Bond thought for a second. Emilies had certainly not gone out of style, for there had been several recent defections in that category. Neither were Emilies confined to the female sex.

‘We decided to use the Emily ploy in reverse,’ M said, cutting through Bond’s thoughts. ‘But our targets were very big guns indeed, senior officers of the HVA. It was they who began the Emily business themselves, and even trained the seducer agents.’

Bond nodded. M spoke of the Hauptverwaltung Aufklarung, or Chief Administration, Intelligence – the most efficient organisation next to the KGB in the Eastern Bloc.

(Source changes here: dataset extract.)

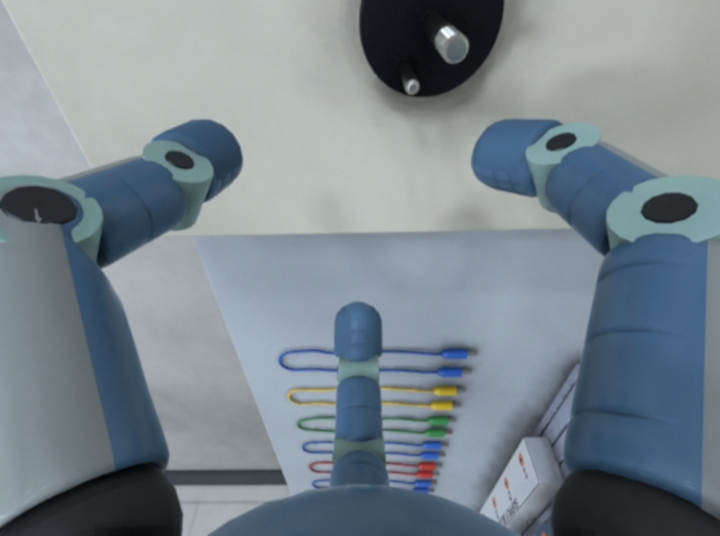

‘The targets were senior HVA and attached KGB officers, including one woman. We had several sleepers but they’d been left so long that they were really past it. They were married couples we had thought would be of great use. In the end, we used their children. Five families were chosen because of their kids. They were all attractive, in their late teens, over the age of consent, if you follow me?’ M sounded embarrassed, as he always did when discussing ‘honeypot ops’, as the trade knew them. ‘We sounded them out. Satisfied ourselves. Slipped in a bit of on-the-ground training. We even brought two of them into the West for a while.’ He paused as they passed a group of nannies wheeling perambulators and chatting about their employers.